Ex-Albert, le Virunga est l’un des tout premiers et plus grands parcs africains. Il a une superficie de 7 800 km², soit près du tiers du territoire rwandais. Wenzyslas, le conservateur communautaire du parc national des Virunga s’en félicite.
« Nous notons aujourd’hui moins de plaintes des paysans riverains depuis que la clôture électrique est en train d’être érigée autour du parc des Virunga… déjà à quelques mètres avant d’atteindre le fil électrifié, les animaux sont du coup électrocutés et ne savent plus franchir les limites du parc pour dévaster les cultures des riverains comme avant », a-t-il fait savoir à la presse locale. Et de poursuivre : « La clôture de séparation électrique a le mérite d’éviter des conflits entre l’Institut congolais de la conservation de la nature (ICCN) et les paysans riverains du Virunga. Non seulement les animaux du parc sont contraints de rester dans leur habitat naturel, mais également les hommes n’ont plus accès facile à l’intérieur du parc pour le détruire ».
Une précision de taille. Le courant étant alternatif, les animaux ne courent, à l’extrême, que le risque d’une électrocution passagère et dissuasive. Il semble que dans la région, le projet est très bien porté dans l’opinion et des jeunes assurent la main-d’œuvre. Dans le secteur sud du parc, où les premiers essais du courant ont été effectués, les résultats sont plutôt concluants d’après Jérôme Tanzi, membre du cadre de concertation dans le paysage Virunga (CACOPVI). Au niveau de Mikeno, le comité local de développement et de conservation (CLDC-Bwisha) rapporte de moins en moins des cas de prédation des cultures. Les rapports entre les pasteurs, les agriculteurs bordiers du parc et les gardiens de la réserve devenaient davantage sulfureux. L’an dernier, une armée d’éléphants et de buffles avait opéré une véritable ratonnade à Ishasha, apprend-on. Et l’ICCN n’aurait pas tenu ses promesses d’indemnisation des cultures ravagées par les pachydermes.
Les vichystes de Kivu
Il appert que le projet de clôture électrique fait des émules même dans l’élite kivutienne.
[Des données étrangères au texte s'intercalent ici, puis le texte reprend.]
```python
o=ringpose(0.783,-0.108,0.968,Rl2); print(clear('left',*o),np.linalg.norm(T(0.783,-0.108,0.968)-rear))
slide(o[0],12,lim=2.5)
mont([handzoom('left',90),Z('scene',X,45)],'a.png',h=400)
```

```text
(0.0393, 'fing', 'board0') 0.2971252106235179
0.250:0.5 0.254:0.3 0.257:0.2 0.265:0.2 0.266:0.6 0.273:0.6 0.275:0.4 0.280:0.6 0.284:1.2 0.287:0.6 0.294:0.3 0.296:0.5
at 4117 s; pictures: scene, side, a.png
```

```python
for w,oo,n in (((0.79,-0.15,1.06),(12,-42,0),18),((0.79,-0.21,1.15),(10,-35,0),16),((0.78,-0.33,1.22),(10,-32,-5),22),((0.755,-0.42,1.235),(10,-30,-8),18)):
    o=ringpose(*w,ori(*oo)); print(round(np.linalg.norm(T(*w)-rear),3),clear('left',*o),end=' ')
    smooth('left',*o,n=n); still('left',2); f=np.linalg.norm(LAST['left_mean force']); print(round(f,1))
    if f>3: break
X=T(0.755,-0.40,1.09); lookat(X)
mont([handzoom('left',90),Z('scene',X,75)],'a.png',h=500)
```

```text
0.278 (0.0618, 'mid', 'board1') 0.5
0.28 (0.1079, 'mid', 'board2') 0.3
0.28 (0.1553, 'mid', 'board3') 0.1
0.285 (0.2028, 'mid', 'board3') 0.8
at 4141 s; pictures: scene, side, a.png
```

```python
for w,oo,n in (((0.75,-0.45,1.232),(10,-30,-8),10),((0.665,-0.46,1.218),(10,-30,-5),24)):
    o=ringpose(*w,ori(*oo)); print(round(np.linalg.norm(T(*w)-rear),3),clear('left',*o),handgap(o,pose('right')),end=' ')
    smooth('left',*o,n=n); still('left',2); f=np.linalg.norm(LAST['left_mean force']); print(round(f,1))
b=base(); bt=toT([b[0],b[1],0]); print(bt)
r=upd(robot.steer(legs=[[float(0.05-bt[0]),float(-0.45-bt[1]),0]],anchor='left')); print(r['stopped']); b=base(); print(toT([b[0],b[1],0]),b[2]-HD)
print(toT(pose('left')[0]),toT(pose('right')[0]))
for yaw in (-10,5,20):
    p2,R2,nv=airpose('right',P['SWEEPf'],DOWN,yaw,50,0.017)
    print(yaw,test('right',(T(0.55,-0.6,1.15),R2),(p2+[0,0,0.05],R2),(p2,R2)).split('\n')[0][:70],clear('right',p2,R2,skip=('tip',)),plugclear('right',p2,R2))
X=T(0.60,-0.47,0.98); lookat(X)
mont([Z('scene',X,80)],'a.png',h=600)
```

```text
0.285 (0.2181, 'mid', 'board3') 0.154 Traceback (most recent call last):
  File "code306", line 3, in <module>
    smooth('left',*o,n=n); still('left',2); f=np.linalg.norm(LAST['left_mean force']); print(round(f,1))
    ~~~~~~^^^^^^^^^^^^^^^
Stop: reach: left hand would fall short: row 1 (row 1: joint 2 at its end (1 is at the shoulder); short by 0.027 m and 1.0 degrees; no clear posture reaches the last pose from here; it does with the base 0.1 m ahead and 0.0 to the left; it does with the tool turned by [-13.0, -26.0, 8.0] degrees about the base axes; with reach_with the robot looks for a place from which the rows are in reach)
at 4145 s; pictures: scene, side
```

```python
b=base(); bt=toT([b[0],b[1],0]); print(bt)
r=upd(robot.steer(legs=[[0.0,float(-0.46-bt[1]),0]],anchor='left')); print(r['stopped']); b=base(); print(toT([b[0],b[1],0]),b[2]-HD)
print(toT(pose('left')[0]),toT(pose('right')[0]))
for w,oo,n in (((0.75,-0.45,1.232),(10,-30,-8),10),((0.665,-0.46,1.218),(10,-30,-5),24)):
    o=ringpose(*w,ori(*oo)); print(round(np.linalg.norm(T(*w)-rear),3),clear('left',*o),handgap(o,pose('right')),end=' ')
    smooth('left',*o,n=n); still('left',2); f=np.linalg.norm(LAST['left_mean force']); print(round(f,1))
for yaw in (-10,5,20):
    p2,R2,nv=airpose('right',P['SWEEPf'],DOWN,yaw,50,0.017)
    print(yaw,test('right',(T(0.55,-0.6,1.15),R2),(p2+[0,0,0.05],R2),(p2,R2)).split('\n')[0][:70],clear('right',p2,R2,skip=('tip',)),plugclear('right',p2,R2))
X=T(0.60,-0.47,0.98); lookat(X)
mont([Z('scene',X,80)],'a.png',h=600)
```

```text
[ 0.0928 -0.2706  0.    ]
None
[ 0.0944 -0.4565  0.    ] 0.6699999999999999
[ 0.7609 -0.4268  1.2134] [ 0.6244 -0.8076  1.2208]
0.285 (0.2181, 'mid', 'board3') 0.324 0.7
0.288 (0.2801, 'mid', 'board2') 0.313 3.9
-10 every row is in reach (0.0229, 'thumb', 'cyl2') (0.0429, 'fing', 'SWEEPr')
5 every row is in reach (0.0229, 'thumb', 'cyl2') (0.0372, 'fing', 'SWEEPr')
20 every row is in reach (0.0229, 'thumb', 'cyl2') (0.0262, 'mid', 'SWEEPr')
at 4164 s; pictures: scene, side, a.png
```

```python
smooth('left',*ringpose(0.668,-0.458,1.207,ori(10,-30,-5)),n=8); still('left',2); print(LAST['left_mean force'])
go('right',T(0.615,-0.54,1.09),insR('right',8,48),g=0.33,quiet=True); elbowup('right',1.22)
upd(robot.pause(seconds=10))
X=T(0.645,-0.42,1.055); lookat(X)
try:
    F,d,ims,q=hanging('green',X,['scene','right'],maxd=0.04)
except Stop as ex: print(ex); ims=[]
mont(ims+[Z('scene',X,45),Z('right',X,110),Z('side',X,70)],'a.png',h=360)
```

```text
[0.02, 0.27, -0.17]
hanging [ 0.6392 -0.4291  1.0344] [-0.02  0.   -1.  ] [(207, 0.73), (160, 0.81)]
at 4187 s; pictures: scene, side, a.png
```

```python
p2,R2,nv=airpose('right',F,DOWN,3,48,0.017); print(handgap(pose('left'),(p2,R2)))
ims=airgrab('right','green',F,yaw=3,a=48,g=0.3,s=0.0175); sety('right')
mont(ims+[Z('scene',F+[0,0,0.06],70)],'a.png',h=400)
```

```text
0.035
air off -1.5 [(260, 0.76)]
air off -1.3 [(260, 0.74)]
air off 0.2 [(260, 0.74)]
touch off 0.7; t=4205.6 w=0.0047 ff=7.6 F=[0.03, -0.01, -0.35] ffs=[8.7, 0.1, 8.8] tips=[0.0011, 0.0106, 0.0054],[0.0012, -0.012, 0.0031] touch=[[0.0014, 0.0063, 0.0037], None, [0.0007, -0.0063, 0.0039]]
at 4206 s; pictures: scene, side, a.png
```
Voilà pratiquement 25 ans que le Grand-Kivu vit dans une instabilité endémique dont les causes sont plutôt exogènes… venues d’ailleurs, fulmine ce jeune ingénieur dans le bâtiment. L’allusion au Rwanda ne fait l’ombre d’aucun doute. Stratagème sournoisement fomenté par les voisins, le climat sécuritaire est devenu si volatil qu’il a impacté celui des affaires, fait-il comprendre, avant de poursuivre : « Aujourd’hui, à Goma, les affaires qui prospèrent sont celles ayant un lien avec les banques, les assureurs, les négociants rwandais… Nous sommes à l’époque de businessmen collabos. Le gros de leur épargne loge au Rwanda… Eux-mêmes bien souvent ».
Naguère objet de tâtonnement et de conflit permanent, la frontière entre la RDC et le Rwanda est actuellement clairement établie avec des bornes et un no man’s land. « Cela ne suffit pas. Il faut un mur… électrique pour se sécuriser mutuellement », estime le jeune ingénieur. Pour qui, le projet du président américain Donald Trump de construire un mur entre les États-Unis et le Mexique à coût de 25 milliards de dollars (plus de trois fois le budget de la RDC) ferait jurisprudence dans les relations internationales.
« Construire un mur sur sa frontière fait dorénavant partie de l’arsenal des garanties sécuritaires internationales dont peut se prévaloir un État. La RDC en a aussi le plein droit », explique-t-il. Lors de la campagne électorale pour les présidentielles de 2006, Nzanga Mobutu s’était déclaré favorable à l’érection d’un mur entre la RDC et le Rwanda.